Furthermore, the reopening of the issue of the C-5 project affected his survey ratings, with Satur Ocampo, one of the members of his senate line-up, saying that he should face senate hearings about the issue.

Villar eventually lost to then-senator Noynoy Aquino, the son of former senator Ninoy Aquino and former president Corazon Aquino, while Legarda lost to Makati mayor Jejomar Binay.

=== Noynoy Aquino to Rodrigo Duterte's presidency: 2010–2022 ===

==== 2013 ====
Nacionalista forged a coalition with the Liberal Party, Nationalist People's Coalition (NPC), Sonny Angara's Laban ng Demokratikong Pilipino, Risa Hontiveros' Akbayan, and Magdalo led by Antonio Trillanes, who is also a Nacionalista member. The coalition became the Team PNoy. Nacionalista members fielded are Trillanes, Villar's wife Cynthia, and Alan Peter Cayetano. The three won seats in the senate.

==== 2016 ====
On an April 2015 cruise from Manila to Japan, the Nacionalista Party were supposed to decide on their plans for 2016. However, they were not able to form a consensus on what to do. In May, Cynthia Villar said that they are considering adopting Grace Poe as their candidate. By July, Trillanes said that it is possible, but not with the inclusion of Chiz Escudero, her running mate. By September, she said that if Rodrigo Duterte decides to run for the presidency, the Nacionalistas might support him.

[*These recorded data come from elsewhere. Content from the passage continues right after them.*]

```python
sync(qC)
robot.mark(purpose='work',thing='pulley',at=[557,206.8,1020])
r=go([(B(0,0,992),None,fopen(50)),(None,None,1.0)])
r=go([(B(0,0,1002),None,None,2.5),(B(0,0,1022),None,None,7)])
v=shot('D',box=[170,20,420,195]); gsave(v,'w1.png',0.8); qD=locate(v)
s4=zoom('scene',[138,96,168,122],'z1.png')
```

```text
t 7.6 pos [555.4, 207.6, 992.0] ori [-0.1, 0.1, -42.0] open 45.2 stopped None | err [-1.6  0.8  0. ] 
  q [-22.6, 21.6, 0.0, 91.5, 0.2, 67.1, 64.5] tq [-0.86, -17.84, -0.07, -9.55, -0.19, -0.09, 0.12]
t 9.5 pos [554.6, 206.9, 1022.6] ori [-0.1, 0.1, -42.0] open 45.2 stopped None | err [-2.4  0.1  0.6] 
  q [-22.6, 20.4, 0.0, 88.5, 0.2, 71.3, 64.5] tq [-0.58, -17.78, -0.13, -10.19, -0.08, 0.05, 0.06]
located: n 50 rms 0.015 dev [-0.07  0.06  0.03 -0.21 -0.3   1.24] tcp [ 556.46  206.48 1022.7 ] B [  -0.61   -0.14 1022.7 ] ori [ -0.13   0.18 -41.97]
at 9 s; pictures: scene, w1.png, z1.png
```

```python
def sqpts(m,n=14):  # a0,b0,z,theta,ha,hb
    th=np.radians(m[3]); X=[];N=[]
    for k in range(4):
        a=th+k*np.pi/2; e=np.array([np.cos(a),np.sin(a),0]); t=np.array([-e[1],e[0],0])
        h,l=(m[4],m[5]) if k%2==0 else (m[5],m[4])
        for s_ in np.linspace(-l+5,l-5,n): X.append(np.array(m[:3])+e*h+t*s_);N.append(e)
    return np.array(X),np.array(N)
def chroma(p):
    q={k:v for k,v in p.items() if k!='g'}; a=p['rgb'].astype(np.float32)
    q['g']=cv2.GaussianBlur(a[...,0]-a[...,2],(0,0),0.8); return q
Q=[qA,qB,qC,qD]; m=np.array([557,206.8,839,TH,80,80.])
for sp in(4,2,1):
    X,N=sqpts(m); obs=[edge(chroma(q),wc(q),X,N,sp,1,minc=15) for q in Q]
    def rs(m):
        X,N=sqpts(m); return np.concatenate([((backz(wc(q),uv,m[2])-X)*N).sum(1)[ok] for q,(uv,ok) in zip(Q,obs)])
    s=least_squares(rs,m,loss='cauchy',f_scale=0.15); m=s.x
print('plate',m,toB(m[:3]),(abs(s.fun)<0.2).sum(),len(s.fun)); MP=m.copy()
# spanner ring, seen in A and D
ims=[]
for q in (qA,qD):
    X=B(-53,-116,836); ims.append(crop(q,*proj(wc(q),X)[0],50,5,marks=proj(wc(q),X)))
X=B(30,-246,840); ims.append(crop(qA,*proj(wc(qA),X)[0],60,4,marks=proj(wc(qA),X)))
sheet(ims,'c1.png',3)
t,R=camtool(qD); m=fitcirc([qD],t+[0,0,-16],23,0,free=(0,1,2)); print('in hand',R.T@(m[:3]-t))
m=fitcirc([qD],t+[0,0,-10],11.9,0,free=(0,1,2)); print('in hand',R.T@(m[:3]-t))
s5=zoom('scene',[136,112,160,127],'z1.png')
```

By 2016, Alan Peter Cayetano, Bongbong Marcos, and Antonio Trillanes originally aspired to get the Nacionalista's nomination for the presidency. But the three ran as candidates for vice president instead, and when PDP–Laban's Rodrigo Duterte substituted Martin Diño, the three sought to be selected as Duterte's running mate, with Cayetano being the one picked in November. At first, Cayetano was originally proposed by Mar Roxas' campaign team to be the latter's running mate. However, the Liberal Party decided to pick then-representative Leni Robredo, the widow of former Interior Secretary Jesse Robredo, as Roxas' running mate instead. On the other hand, Marcos was tapped by Miriam Defensor Santiago as her running mate in October 2015.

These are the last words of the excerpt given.